Kari Ellen Gade (ed.) 2009, ‘Ívarr Ingimundarson, Sigurðarbálkr 30’ in Kari Ellen Gade (ed.), Poetry from the Kings’ Sagas 2: From c. 1035 to c. 1300. Skaldic Poetry of the Scandinavian Middle Ages 2. Turnhout: Brepols, p. 519.
Mœtti Finni fremðargjǫrnum
ǫrr oddviti austr á Kvildrum.
Létu nýtan naddveðrs boða
Ulfs arfþega ǫndu týna.
Ǫrr oddviti mœtti fremðargjǫrnum Finni austr á Kvildrum. Létu {nýtan boða {naddveðrs}}, {arfþega Ulfs}, týna ǫndu.
The valiant leader met ambition-eager Finnr east at Kville. They caused {the able offerer {of the spear-storm}} [BATTLE > WARRIOR], {Úlfr’s inheritor} [= Finnr], to lose his life.
Mss: Mork(34r) (Mork)
Editions: Skj AI, 500, Skj BI, 472, Skald I, 232; Mork 1867, 215, Mork 1928-32, 427, Andersson and Gade 2000, 380, 493 (Sslemb).
Context: Sigurðr encountered Finnr Sauða-Úlfsson and captured him.

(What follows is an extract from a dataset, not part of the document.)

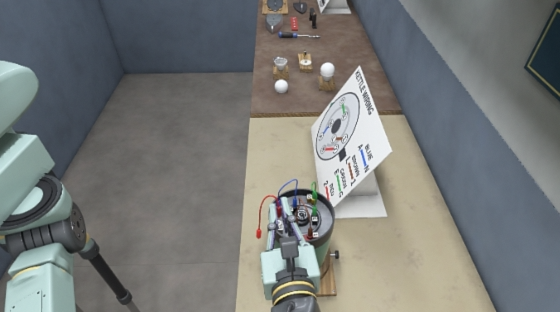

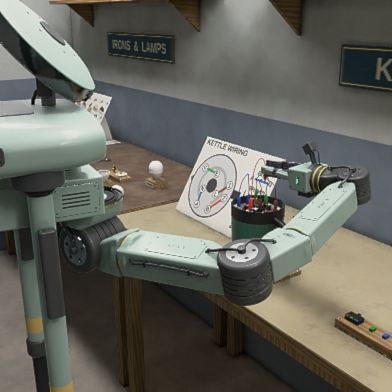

Notes: [All]: The st. reports on the death of Finnr, which comes later in the prose text when Sigurðr captures and hangs him at Kville, in northern Bohuslän, present-day Sweden (see Mork 1928-32, 429; Andersson and Gade 2000, 53). Finnr was the great-grandson of Úlfr stallari ‘the Marshal’ Óspaksson (Úlfr). See ÍF 28, 120. — [6] naddveðrs ‘of the spear-storm’: Naddr ‘nail, point’ could denote a sharp weapon, either an arrow or a spear (Falk 1914, 75-6).